Regrets and Regression
Good Luck Charm (Completed)
Marty sat at a park bench as the snow drifted down landing in his slick black hair. It was a cold January day, and he had failed to dress accordingly. In his hand there was a crinkled up bus ticket, and a note from stranger, he had yet to read. Black skinny jeans against the wet bench were uncomfortable, and he shifted his weight moving his backpack strap to his other red flanneled shoulder. His eyes were uncharacteristically watery as he lifted his frigid hands up to blow warm air into them.

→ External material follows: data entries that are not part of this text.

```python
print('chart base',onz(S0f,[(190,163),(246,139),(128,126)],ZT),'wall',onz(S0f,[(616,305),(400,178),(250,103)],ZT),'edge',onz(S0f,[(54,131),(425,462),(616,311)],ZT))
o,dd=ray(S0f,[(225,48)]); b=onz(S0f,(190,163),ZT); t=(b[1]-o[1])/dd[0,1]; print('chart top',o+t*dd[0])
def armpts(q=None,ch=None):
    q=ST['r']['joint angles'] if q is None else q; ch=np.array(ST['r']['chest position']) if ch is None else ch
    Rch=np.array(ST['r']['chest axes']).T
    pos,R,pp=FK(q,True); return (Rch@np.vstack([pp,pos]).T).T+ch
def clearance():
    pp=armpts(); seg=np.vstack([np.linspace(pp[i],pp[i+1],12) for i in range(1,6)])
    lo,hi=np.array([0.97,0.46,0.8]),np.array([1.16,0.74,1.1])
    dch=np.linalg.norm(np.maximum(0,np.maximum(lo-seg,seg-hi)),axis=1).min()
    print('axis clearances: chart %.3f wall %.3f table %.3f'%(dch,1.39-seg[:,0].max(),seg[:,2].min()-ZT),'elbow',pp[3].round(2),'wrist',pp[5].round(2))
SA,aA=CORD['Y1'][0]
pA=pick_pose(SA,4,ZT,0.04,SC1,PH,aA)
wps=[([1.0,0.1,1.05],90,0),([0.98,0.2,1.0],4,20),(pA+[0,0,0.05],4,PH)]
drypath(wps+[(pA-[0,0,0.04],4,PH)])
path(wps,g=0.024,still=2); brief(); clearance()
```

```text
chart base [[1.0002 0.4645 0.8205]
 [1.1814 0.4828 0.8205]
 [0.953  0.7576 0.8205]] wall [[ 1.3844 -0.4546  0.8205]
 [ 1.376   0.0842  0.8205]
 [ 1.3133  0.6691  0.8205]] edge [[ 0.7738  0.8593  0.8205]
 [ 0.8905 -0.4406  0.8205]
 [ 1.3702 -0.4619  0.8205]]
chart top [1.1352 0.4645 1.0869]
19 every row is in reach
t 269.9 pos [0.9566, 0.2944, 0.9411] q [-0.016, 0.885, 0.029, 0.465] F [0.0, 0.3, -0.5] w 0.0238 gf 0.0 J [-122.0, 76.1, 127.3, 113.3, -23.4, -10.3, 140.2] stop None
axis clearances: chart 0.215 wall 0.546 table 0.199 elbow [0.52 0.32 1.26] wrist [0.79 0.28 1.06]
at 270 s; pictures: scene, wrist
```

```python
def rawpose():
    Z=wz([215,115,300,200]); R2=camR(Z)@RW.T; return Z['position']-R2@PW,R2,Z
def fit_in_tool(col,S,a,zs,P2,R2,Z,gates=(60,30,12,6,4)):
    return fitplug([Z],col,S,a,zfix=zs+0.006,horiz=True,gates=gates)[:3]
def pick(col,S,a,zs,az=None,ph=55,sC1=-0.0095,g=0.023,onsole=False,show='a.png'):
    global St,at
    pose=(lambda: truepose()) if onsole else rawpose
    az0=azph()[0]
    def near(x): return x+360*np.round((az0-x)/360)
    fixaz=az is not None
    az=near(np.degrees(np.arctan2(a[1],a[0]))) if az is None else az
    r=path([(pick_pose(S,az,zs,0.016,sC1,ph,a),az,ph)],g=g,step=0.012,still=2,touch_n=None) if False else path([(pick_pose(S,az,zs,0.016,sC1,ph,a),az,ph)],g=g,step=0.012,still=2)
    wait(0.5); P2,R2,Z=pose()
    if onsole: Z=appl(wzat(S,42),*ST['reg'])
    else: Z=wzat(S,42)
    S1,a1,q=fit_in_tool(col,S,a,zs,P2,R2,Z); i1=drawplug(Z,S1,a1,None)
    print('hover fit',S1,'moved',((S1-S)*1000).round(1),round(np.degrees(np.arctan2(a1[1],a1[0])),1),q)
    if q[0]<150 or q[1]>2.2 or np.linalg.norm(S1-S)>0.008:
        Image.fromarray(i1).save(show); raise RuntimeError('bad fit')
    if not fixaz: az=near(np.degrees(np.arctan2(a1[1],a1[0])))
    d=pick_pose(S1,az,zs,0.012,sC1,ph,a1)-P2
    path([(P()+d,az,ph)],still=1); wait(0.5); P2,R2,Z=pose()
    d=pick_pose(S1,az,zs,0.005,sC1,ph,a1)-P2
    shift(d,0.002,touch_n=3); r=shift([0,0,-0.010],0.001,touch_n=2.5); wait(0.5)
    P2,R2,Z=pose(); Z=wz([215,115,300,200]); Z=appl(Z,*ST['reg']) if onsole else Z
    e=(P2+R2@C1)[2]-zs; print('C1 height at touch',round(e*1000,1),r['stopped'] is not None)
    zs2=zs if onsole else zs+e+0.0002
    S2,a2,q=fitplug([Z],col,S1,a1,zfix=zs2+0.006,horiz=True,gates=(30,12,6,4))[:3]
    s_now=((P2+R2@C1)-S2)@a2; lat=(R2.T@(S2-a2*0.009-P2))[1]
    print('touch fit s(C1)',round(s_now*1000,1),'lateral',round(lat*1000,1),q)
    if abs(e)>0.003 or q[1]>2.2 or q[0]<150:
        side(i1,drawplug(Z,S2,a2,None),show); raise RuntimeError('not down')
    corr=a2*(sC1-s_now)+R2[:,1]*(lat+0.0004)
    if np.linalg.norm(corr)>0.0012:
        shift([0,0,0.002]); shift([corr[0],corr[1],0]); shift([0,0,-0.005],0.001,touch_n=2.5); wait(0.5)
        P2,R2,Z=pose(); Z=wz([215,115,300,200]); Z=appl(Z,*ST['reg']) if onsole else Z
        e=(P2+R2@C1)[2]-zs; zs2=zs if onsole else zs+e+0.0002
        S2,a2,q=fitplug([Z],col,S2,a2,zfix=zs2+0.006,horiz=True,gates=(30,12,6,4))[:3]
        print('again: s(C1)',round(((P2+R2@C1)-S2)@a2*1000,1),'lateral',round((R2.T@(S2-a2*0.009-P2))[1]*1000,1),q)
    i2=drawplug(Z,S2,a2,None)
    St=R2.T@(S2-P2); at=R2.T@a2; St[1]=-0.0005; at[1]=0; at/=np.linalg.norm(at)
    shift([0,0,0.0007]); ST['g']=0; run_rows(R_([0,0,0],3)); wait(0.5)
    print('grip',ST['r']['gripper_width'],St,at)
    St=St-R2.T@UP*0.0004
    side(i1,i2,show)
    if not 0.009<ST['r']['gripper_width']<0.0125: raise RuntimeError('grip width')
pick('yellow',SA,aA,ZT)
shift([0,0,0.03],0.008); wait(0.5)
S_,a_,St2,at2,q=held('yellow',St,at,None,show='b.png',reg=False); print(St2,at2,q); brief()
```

He was going to Allegheny County Jail in Pittsburgh, a few hours from his home, to meet his father for the first time in his 21 years of life. He crunched the letter closer in his large hand, letting the still stiff edge poke painfully into his palm. He didn't want to go; he'd told his mother he wouldn't go, but his social worker had insisted he at least visit. Marty's dad apparently had big news, big enough news to summon his son. Waiting for the bus Marty feared the worst, worried his dad had done something awful, and he was being called in to see his father before his father was executed. But Pennsylvania hadn't had any executions since the 90s, even if it was technically legal; a fact you only bothered to learn when your father was a criminal in prison. No, Marty was worried about nothing.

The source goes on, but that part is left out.